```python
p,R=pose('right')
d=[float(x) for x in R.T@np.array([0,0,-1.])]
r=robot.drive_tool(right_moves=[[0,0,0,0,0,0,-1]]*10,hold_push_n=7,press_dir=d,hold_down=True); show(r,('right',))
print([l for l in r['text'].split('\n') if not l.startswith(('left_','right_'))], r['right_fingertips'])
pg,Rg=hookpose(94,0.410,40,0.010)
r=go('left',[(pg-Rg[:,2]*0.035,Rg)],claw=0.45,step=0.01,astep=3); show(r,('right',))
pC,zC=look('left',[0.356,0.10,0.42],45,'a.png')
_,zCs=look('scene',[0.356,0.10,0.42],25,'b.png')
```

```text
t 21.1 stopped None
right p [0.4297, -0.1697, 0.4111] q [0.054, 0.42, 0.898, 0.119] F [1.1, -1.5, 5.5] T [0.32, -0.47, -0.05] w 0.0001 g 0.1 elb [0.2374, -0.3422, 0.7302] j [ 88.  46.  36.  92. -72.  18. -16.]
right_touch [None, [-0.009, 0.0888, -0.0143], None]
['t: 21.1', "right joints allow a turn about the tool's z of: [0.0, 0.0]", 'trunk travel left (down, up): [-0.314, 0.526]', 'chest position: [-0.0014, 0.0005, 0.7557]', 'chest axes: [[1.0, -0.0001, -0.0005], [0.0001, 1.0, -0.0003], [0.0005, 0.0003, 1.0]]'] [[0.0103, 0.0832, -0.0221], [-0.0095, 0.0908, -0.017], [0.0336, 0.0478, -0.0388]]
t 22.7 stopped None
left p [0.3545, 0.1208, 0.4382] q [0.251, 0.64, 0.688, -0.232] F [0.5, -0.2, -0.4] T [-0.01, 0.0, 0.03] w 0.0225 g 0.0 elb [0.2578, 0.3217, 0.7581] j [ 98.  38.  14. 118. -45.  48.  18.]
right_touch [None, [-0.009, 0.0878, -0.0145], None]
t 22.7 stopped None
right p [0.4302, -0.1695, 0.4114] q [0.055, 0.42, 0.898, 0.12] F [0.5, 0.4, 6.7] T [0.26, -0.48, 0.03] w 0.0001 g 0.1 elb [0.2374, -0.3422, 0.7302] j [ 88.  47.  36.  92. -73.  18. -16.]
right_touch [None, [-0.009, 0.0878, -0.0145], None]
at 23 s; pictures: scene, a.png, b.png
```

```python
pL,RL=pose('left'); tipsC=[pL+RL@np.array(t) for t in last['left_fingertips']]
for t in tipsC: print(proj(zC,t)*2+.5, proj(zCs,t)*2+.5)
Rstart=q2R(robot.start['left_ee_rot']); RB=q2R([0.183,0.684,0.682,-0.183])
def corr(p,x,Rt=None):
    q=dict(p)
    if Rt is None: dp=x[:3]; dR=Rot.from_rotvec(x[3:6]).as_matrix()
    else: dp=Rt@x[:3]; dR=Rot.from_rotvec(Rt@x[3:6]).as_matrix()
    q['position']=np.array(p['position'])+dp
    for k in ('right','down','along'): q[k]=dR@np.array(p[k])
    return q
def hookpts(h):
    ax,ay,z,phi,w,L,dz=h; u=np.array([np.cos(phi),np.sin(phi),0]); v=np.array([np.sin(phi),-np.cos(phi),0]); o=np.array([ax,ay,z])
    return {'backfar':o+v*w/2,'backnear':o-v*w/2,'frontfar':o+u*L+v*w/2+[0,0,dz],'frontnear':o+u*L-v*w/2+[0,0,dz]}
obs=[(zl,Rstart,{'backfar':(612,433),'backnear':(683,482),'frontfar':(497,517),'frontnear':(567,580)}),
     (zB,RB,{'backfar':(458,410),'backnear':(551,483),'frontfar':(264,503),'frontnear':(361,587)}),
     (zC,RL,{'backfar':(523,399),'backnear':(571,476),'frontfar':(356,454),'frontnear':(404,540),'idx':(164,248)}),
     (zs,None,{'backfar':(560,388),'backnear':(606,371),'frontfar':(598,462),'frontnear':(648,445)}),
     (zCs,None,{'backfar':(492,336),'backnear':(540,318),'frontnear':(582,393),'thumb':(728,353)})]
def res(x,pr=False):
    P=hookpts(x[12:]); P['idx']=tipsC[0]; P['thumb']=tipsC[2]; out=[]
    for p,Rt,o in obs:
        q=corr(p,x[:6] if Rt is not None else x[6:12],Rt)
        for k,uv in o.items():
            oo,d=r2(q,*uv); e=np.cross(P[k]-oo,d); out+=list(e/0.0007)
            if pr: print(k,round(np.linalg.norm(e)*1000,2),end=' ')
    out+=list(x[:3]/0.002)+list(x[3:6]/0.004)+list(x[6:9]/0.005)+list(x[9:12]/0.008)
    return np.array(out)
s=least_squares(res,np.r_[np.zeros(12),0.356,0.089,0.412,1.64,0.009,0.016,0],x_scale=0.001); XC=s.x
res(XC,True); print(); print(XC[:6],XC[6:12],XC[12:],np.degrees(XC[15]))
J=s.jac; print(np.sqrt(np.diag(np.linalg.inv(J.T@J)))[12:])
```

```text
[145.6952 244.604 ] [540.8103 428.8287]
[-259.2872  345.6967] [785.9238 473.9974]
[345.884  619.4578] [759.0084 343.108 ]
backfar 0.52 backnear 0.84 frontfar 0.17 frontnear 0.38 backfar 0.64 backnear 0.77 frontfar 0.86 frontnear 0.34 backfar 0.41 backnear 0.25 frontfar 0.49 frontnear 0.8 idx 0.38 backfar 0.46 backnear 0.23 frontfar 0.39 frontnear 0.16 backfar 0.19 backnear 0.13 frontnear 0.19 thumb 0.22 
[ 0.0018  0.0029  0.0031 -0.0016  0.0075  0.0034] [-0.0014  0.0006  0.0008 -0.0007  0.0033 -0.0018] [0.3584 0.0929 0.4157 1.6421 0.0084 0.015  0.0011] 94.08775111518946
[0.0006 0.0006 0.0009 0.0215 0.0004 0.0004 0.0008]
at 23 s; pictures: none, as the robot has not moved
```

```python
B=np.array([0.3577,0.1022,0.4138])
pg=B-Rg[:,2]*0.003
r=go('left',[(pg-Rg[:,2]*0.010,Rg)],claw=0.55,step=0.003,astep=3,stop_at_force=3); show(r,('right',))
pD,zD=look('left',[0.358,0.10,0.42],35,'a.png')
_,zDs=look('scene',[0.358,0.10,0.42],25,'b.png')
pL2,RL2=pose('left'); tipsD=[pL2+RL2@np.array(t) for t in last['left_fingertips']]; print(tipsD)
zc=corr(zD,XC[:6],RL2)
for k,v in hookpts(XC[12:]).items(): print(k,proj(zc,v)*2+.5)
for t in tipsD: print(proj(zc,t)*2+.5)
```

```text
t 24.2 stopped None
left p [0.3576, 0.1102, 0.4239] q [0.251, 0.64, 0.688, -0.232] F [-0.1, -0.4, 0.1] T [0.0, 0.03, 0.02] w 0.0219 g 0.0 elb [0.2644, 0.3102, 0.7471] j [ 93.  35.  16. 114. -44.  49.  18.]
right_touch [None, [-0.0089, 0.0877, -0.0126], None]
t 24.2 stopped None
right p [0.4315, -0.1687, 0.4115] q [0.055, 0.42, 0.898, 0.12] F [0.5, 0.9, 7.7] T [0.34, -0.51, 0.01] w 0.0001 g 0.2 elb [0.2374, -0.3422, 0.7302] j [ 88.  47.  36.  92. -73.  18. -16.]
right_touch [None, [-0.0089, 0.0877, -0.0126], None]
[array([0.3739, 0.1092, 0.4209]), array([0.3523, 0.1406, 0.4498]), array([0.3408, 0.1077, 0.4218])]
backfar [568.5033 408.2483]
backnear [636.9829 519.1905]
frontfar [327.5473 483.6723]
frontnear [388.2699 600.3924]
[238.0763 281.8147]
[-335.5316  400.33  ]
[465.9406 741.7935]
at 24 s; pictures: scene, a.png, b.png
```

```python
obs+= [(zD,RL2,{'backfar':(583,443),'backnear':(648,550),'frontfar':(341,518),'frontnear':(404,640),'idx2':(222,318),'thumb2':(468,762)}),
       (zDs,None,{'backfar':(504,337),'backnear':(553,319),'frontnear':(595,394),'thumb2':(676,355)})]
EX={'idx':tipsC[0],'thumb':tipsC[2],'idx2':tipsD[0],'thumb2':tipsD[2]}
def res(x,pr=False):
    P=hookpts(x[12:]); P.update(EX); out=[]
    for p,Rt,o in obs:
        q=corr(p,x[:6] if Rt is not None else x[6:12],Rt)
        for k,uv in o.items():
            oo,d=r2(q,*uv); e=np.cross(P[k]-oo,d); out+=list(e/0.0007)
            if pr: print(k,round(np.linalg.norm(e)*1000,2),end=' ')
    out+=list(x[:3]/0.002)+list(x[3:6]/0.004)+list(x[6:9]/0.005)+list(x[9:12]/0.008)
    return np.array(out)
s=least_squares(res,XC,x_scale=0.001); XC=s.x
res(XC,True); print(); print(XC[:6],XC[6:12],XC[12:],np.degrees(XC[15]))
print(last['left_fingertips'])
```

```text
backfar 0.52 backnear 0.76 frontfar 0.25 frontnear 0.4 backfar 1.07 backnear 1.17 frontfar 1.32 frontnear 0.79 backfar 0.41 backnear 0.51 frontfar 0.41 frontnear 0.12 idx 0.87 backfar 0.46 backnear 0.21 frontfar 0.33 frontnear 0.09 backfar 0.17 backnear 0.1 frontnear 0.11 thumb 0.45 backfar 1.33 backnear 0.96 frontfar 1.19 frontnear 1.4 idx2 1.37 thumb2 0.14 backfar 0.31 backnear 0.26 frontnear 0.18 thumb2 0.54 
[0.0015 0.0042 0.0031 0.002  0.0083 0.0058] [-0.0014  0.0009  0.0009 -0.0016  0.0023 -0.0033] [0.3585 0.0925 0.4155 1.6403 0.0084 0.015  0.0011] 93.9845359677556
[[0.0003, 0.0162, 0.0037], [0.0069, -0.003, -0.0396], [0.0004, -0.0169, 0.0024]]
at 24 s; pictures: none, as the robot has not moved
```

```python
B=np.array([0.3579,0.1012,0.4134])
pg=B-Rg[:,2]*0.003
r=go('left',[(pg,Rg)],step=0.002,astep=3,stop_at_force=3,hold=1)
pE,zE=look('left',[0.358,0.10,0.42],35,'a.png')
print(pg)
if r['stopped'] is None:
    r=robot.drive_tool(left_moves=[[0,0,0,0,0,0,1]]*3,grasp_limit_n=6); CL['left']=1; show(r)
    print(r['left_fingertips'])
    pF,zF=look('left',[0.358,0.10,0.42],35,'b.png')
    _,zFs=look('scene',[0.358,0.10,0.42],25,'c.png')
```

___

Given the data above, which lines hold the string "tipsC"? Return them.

pL,RL=pose('left'); tipsC=[pL+RL@np.array(t) for t in last['left_fingertips']]
for t in tipsC: print(proj(zC,t)*2+.5, proj(zCs,t)*2+.5)
    P=hookpts(x[12:]); P['idx']=tipsC[0]; P['thumb']=tipsC[2]; out=[]
EX={'idx':tipsC[0],'thumb':tipsC[2],'idx2':tipsD[0],'thumb2':tipsD[2]}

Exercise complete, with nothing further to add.